Momen urges US, UK to send back killers of intellectuals
Foreign Minister DR AK Abdul Momen today urged the United Kingdom (UK) and the United States (US) to repatriate two identified war criminals who were convicted for killing intellectuals in 1971.
"We want that the US and the UK will send back those two killers in Bangladesh to face justice," he said while speaking at a seminar titled "Energising Bangladesh's Youth Workforce for Global Success" at North South University.
The foreign minister said the government's effort has been continuing to bring back convicted war criminals Chowdhury Mueen Uddin from the UK and Ashrafuzzaman Khan from the US.
"They (killers) became leaders on Islamic institutes there (in US and UK) but they are killers," Momen said.
The foreign minister urged the media to make a special episode on those two killers to make local people know that killers are living in their neighbourhood freely.

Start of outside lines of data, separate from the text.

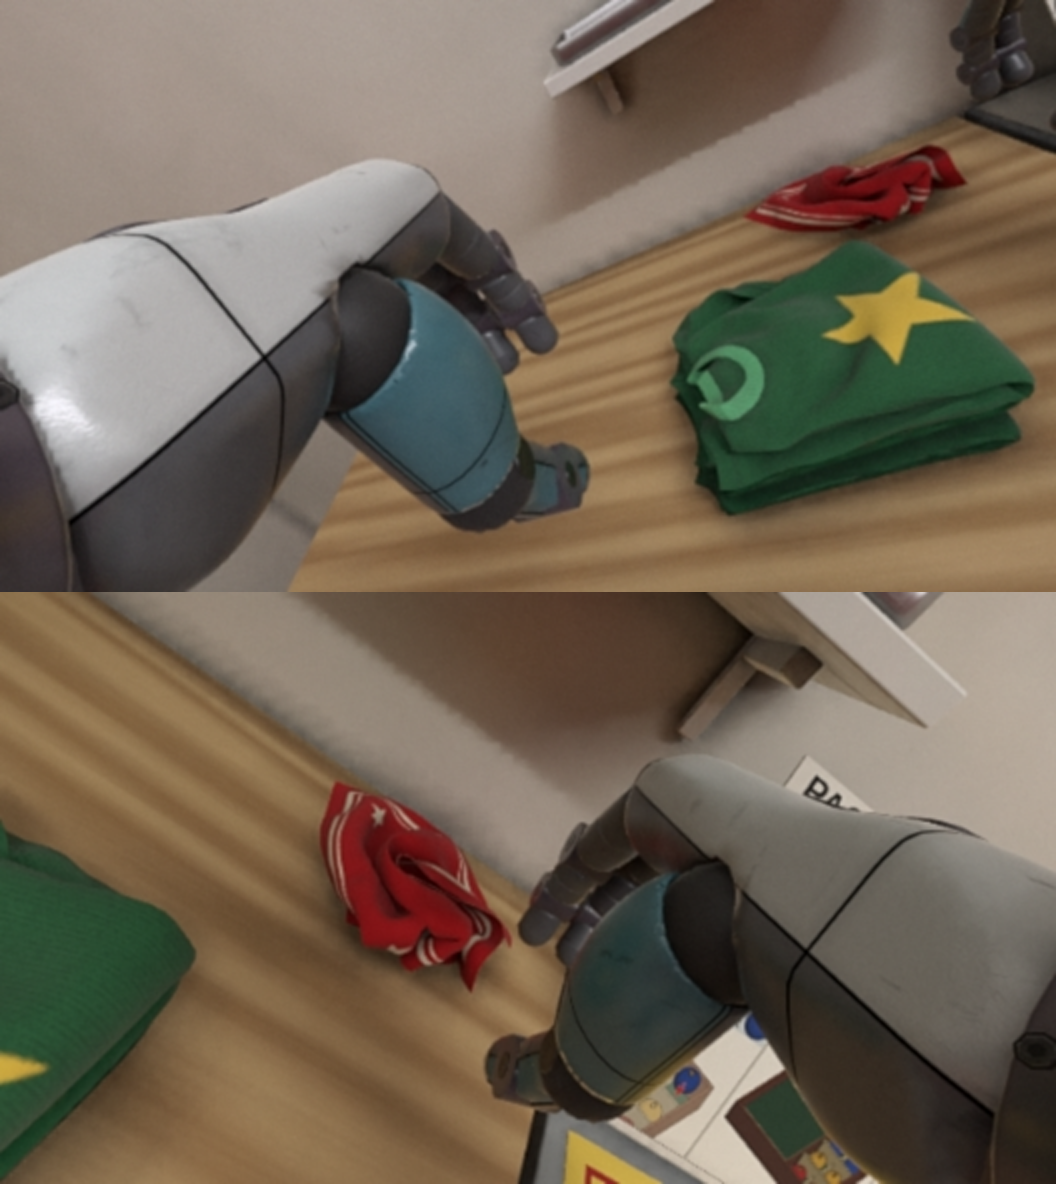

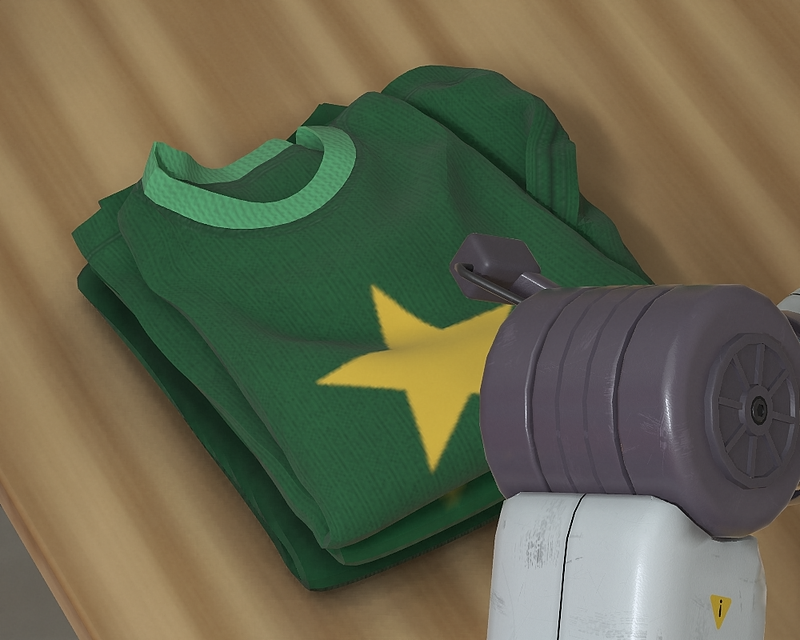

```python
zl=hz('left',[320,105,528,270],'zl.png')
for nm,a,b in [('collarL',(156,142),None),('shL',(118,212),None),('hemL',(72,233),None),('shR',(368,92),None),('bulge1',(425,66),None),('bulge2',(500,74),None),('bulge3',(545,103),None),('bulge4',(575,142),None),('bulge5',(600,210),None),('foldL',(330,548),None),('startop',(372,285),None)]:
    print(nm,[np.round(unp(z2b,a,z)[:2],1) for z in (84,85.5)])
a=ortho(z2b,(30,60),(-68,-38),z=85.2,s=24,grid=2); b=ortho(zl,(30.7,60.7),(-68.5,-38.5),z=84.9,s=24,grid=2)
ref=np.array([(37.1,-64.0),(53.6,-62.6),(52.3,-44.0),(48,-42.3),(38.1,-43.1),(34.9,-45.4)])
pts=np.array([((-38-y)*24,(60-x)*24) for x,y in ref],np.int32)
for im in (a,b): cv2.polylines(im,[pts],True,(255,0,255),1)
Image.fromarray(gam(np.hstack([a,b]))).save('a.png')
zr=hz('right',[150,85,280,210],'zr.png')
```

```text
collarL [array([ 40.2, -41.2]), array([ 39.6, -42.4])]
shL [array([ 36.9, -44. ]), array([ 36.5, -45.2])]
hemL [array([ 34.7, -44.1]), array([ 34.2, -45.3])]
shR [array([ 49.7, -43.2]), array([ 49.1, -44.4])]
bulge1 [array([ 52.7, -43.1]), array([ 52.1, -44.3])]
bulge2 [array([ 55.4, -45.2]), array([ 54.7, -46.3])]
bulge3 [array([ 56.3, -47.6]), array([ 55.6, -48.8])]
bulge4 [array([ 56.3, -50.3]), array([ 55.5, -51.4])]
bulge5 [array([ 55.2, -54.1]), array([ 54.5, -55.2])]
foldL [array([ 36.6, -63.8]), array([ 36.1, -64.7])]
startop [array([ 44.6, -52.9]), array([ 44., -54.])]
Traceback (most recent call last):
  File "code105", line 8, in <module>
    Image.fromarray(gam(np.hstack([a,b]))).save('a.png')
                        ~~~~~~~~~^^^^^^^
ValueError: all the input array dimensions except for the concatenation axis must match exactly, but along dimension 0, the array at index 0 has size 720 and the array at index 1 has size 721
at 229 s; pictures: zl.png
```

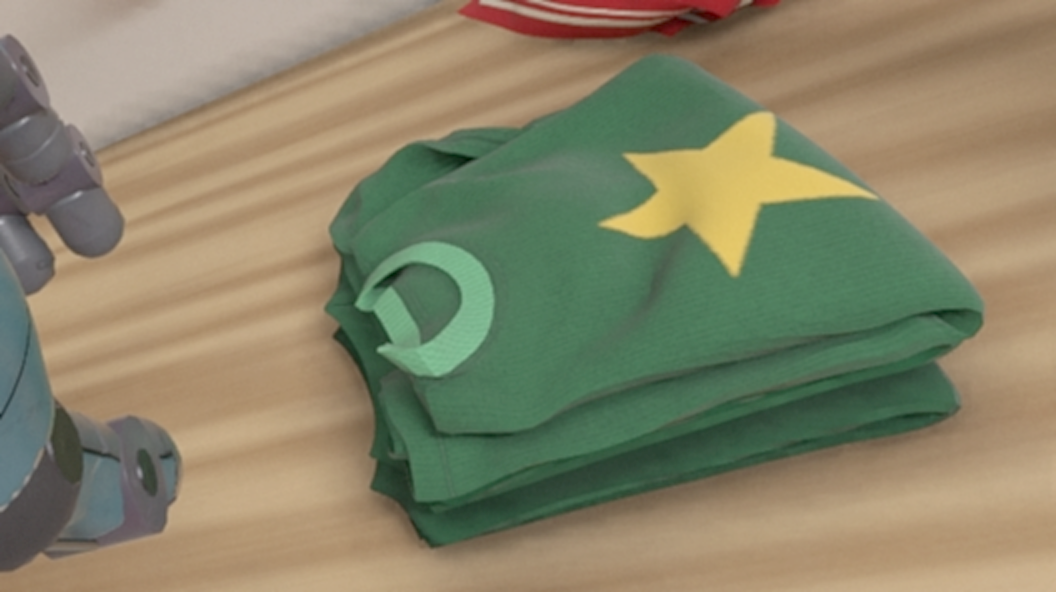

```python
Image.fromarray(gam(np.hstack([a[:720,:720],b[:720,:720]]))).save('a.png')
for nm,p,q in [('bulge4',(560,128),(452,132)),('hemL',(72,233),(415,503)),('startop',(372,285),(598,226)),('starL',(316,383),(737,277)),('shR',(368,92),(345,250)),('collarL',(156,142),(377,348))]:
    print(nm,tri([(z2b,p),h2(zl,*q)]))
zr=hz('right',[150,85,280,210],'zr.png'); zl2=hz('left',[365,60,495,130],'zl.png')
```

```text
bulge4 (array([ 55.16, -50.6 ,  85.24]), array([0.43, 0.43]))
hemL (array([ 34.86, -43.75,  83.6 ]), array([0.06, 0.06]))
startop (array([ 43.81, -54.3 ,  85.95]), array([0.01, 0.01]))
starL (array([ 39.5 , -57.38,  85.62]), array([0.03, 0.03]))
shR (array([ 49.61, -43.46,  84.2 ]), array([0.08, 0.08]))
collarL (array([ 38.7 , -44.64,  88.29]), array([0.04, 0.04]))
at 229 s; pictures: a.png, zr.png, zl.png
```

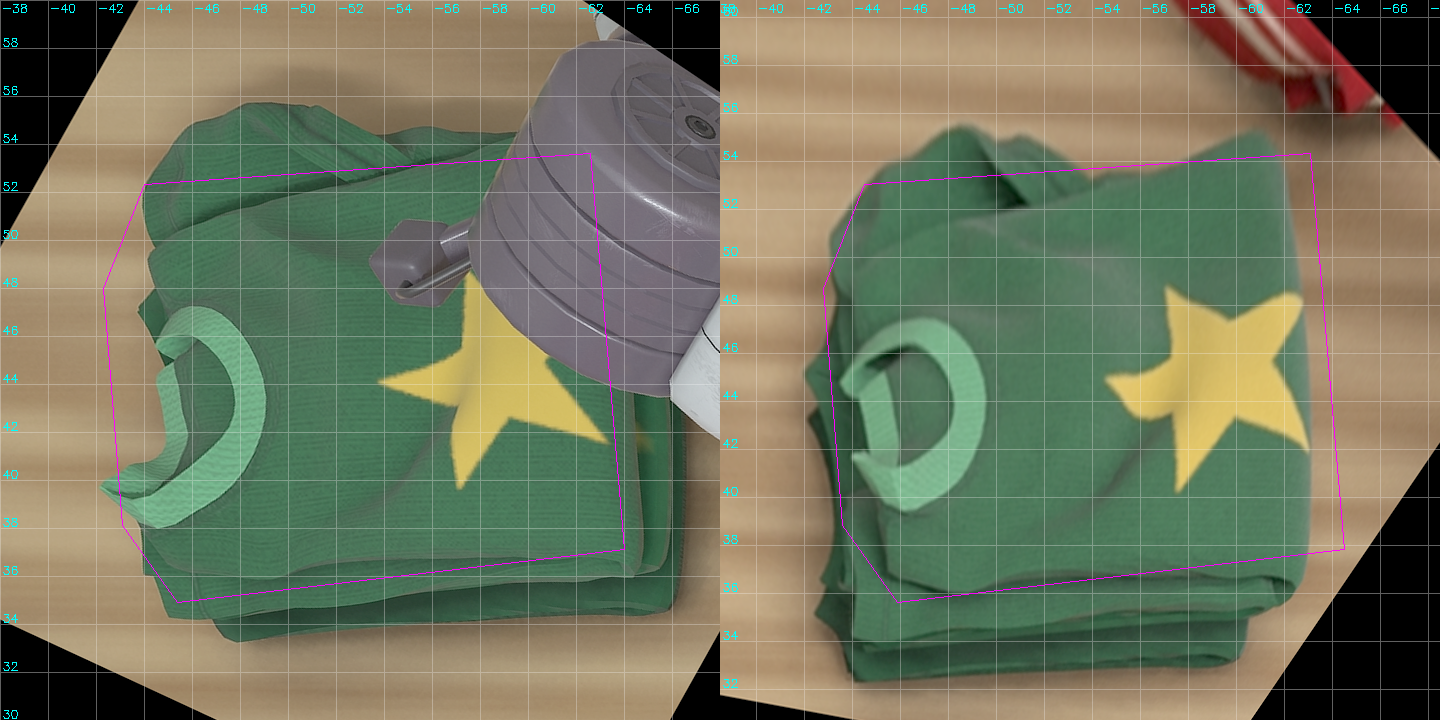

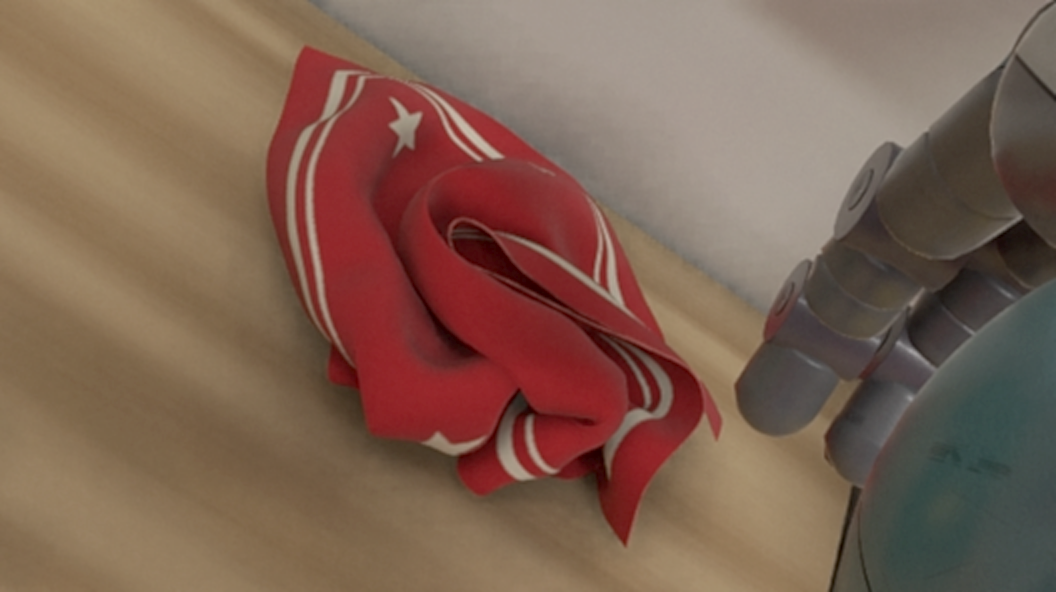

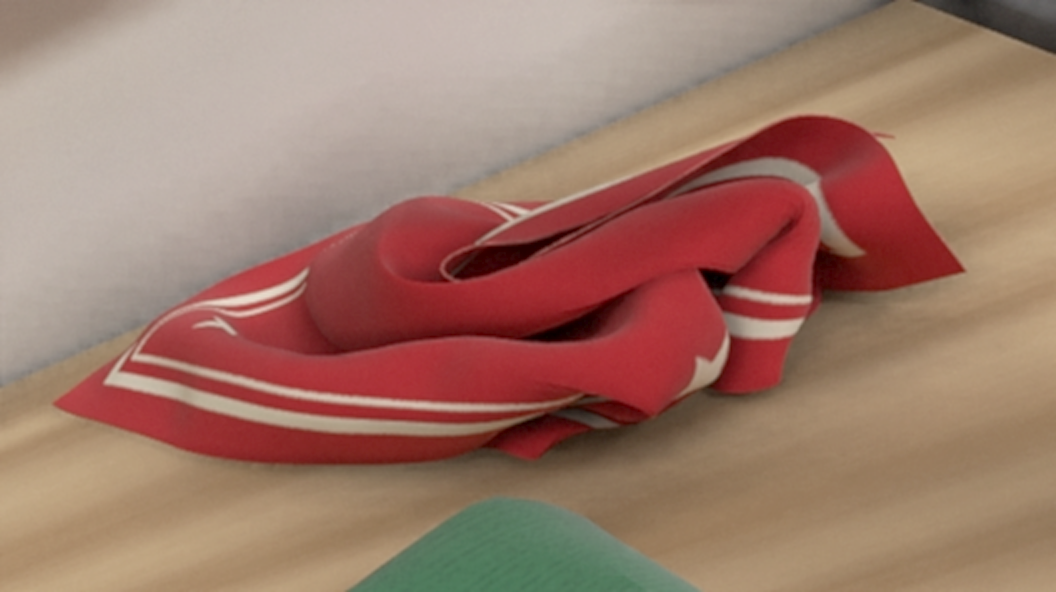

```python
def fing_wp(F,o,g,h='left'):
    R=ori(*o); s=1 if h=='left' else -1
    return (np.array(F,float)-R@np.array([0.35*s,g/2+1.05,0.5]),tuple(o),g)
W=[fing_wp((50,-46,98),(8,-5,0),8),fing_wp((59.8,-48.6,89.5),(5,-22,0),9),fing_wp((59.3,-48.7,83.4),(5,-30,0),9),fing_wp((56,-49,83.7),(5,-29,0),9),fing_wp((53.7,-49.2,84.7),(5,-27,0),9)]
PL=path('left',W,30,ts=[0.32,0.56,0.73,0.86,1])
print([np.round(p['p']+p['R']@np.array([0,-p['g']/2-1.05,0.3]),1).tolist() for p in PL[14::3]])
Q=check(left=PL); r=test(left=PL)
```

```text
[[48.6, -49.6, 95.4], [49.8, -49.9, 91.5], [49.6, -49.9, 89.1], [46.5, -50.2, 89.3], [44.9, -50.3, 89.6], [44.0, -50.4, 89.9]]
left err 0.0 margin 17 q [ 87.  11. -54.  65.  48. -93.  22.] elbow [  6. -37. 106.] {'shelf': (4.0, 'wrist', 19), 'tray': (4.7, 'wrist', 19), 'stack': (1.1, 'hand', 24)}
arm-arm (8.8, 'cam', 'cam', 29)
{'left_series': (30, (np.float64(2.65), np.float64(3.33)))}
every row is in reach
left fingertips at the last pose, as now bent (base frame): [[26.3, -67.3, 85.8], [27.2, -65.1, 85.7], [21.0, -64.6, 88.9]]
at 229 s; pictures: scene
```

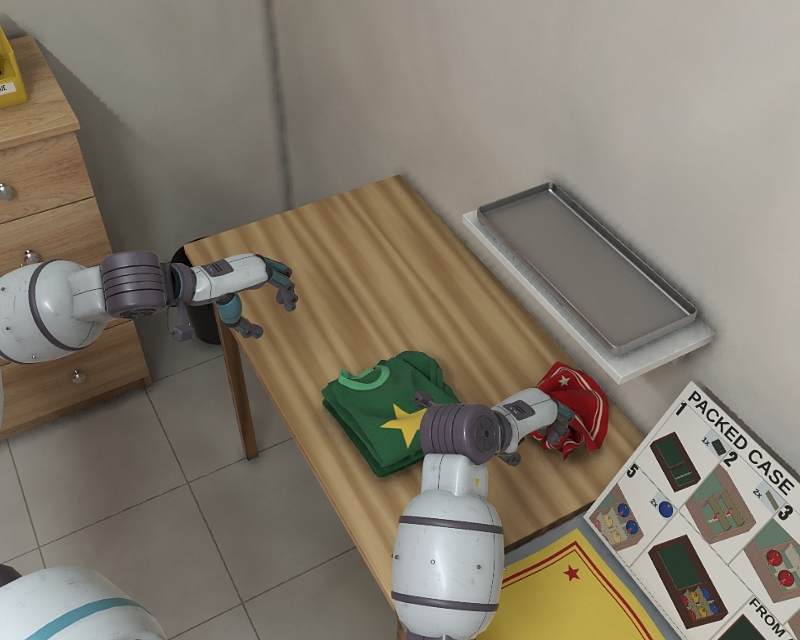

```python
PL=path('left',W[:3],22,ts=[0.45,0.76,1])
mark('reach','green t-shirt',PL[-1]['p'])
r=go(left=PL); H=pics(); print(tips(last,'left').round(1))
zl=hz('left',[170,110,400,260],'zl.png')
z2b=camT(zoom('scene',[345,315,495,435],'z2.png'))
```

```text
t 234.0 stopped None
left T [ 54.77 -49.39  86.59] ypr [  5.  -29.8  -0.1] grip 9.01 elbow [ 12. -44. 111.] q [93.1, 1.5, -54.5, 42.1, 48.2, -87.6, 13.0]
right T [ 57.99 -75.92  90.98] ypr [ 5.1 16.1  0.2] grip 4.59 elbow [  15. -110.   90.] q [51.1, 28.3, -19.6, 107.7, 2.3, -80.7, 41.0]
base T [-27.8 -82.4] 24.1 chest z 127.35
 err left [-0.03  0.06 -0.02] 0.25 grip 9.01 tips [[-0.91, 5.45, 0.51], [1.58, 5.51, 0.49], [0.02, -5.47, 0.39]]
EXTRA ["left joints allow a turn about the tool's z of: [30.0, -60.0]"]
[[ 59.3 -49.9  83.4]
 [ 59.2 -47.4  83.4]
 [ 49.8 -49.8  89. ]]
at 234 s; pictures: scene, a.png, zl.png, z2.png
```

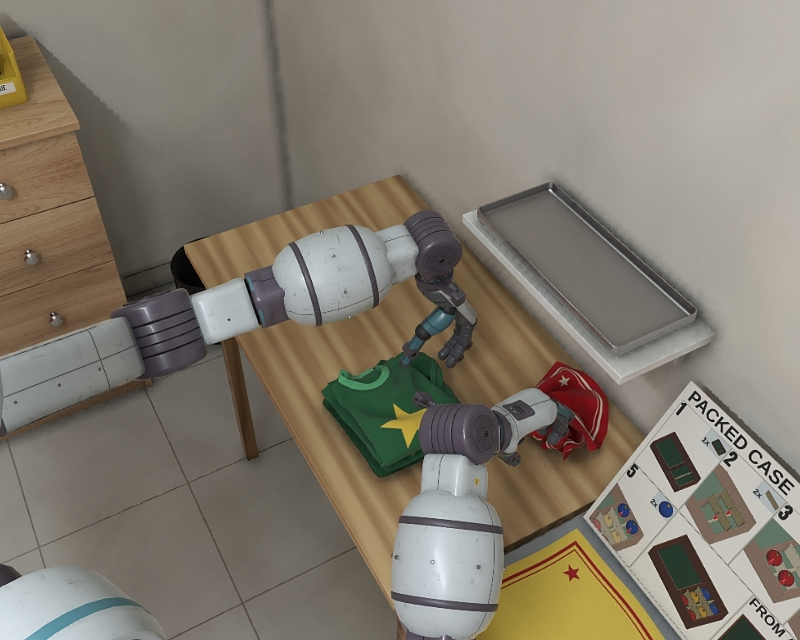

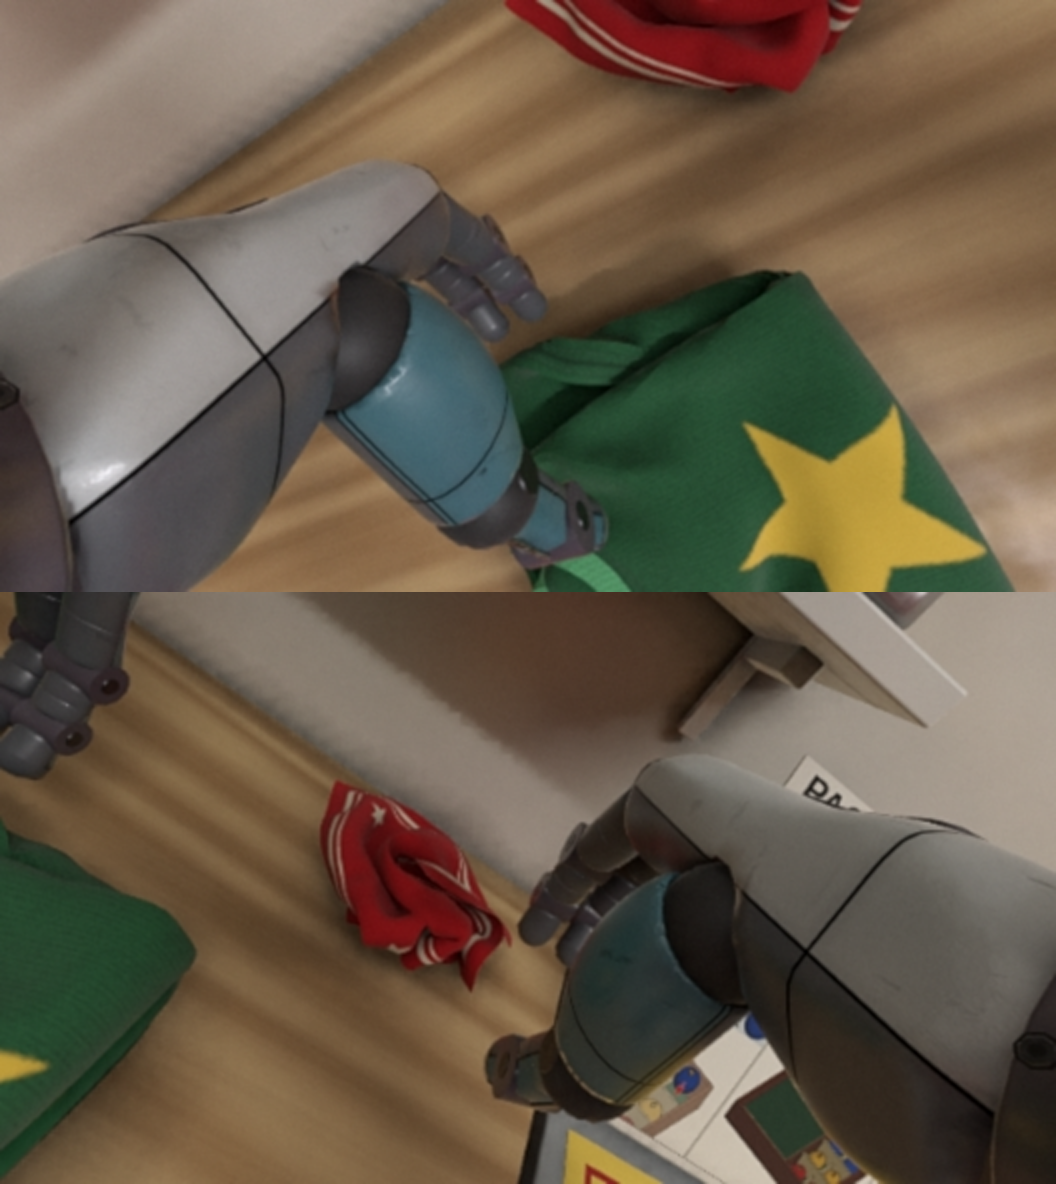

Just two days ahead of the country's cherished victory, 52 years ago on December 14, the occupation Pakistan army in collusion with their local collaborators -- Al-Badr, Al-Shams and Razakars - butchered the most prominent intellectuals of the country in a bid to cripple the newly emerging nation-Bangladesh.
"In my knowledge, such kind of brutality (killing of intellectuals) was never seen anywhere in this world," Momen said.
Mueen and Ashraf were sentenced to death after the Special War Crimes Tribunal found them guilty of abducting and murdering 18 intellectuals including nine university teachers, six journalists and three doctors in December of 1971.
Immediately after December 16, 1971, when Bangladesh achieved victory in the war, Mueen, a leader of the infamous Al-Badr Bahini, fled Bangladesh and emerged as a leader of the Muslim community in the UK.
After his conviction, Bangladesh requested the International Criminal Police Organisation (Interpol) to issue a red notice to arrest Mueen.
Ashrafuzzaman was a leader of the then Jamaat-e-Islami's student wing Islami Chhatra Sangha and then became a commander of the Al-Badr, a death squad formed by Jamaat with Pakistani army's help to cleanse Bangladesh of its intelligentsia in 1971.
As Al-Badr commander, he not only helped in the abduction and massacre of the intellectuals but himself shot seven professors of Dhaka University in the killing ground of Mirpur.